For the samples studied here, the MFP is close to the average pore size in organic lean but smaller than that in organic-rich mudrocks. As a result, transition flow occupying the micropore domain becomes more important, leading to a higher probability of intermolecular collisions that requires a molecular approach to solve the fluid flow in direct simulation Monte-Carlo and/or Lattice-Boltzmann models (Agarwal et al. 2001). In transition flow, the continuum approach and thermodynamic equilibrium assumptions of the Navier–Stokes equations are no longer valid (Barber and Emerson 2006). The slip boundary condition does not apply due to negligible collisions between molecules and the pore wall (Li et al. 2011); however, the slip flow model may still partly be used in the transition regime particularly for the organic lean mudrocks with average pore sizes of ~ 30 nm. In slip flow, the thickness of the Knudsen layer that forms in the vicinity of the mudrock pore wall approaches the MFP in the meso- and macropores. This results in gas not being in thermodynamic equilibrium, leading to gas slippage in the interconnected pore structure (Dongari et al. 2011; Zhang et al. 2006). The Navier–Stokes equations remain applicable, provided the boundary conditions are modified in the expression of a velocity slip as well as a temperature jump at the wall of slip domain pore sizes (Colin 2011). In continuum flow, fluid flow is the continuity of temperature and velocity between the fluid and the pore wall in the macropores of mudrocks. Flow is solved by the compressible Navier–Stokes equations, the ideal gas equation of state (thermodynamic equilibrium), and classic boundary conditions in Lattice-Boltzmann models (Bird 1994; Colin 2014). According to above, we argue that transport phenomena in mudrocks are pore size-dependent. This suggests that the multi-aspect interaction between bulk volume flow, sorption and transport mechanisms must be adequately addressed in experimental and numerical investigations. By analysing the pore size distribution, total porosity, and specific surface area in relation to pore orientation, we can improve our understanding of transport phenomena and sorption relationships.

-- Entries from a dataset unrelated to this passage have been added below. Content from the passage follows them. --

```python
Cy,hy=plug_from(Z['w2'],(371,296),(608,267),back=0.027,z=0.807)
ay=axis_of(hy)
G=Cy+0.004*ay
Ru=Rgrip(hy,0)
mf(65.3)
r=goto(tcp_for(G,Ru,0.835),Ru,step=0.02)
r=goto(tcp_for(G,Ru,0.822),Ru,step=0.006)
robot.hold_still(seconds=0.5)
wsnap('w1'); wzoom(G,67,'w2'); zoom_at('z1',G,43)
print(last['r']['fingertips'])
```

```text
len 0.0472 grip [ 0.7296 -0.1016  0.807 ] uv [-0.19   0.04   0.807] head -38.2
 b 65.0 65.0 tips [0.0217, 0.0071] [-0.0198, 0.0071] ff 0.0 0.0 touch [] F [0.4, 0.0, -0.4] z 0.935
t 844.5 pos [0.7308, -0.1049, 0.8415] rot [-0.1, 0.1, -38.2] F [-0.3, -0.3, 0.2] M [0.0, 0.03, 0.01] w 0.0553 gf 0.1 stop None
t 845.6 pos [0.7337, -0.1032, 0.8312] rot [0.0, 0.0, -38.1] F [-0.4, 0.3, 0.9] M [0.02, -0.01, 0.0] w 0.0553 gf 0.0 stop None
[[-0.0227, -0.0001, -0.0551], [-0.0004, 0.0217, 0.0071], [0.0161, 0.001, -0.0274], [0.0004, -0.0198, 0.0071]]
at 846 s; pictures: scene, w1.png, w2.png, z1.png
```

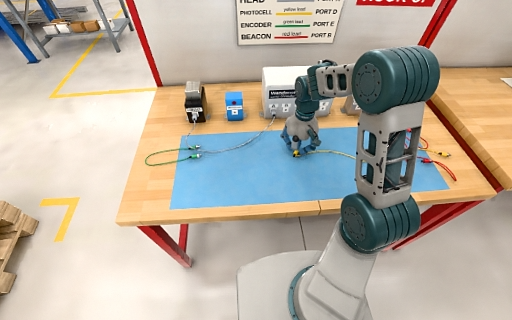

5.2 Transport Properties for Dominant Flow Regimes
Figure 3 illustrates Darcy permeability (KD) for continuum flow and apparent permeability (Kapp) and effective diffusion coefficients (Deff) for diffusion flow in all mudrocks obtained by the fractal models. We find that the difference between Kapp and KD decreases with decreasing porosity, which can be related to mean pore sizes which decrease with an increase in present-day burial depth (Fig. 3A). Unlike, analytical or numerical models or laboratory tests, fractal models can define permeabilities for dominant flow regimes, which depend on pore size range, pressure, temperature, and molecular size. The permeability fractal models permit distinguishing between the two dominant fluid flow regimes, continuum and slip flow, if pore characteristics (e.g. \(\varphi\), \(D_{f}\), \(D_{\tau }\), etc.) are individually specified for each regime. As such, the incorporation of fractal features with pore size-dependent transport phenomena seems useful to allow for an improved prediction of permeability in mudrocks. We further argue that a unifying fractal model cannot be used for every technique, because the tortuosity fractal dimension (\(D_{\tau }\)) strongly depends on the general topological dimension (\(D_{G}\)). The definition of \(D_{G}\) is different depending on the method used, e.g. 3 for SANS and 2 for SEM. Moreover, as discussed previously, \(D_{f}\) is differently determined, which depends on the specific technique applied. Therefore, it is misleading to inform a non-SANS-derived fractal model with fractal dimensions (\(D_{f}\) and \(D_{\tau }\)) obtained from SANS. As an example, Fig. 3B shows that gas diffusivities obtained from a fractal model that is based on SANS data are in good agreement with experimental data in comparison to a non-SANS-derived fractal model. These fractal models developed, discussed, and applied in this study are the first SANS fractal models derived to predict matrix permeabilities and gas diffusivities in mudrocks.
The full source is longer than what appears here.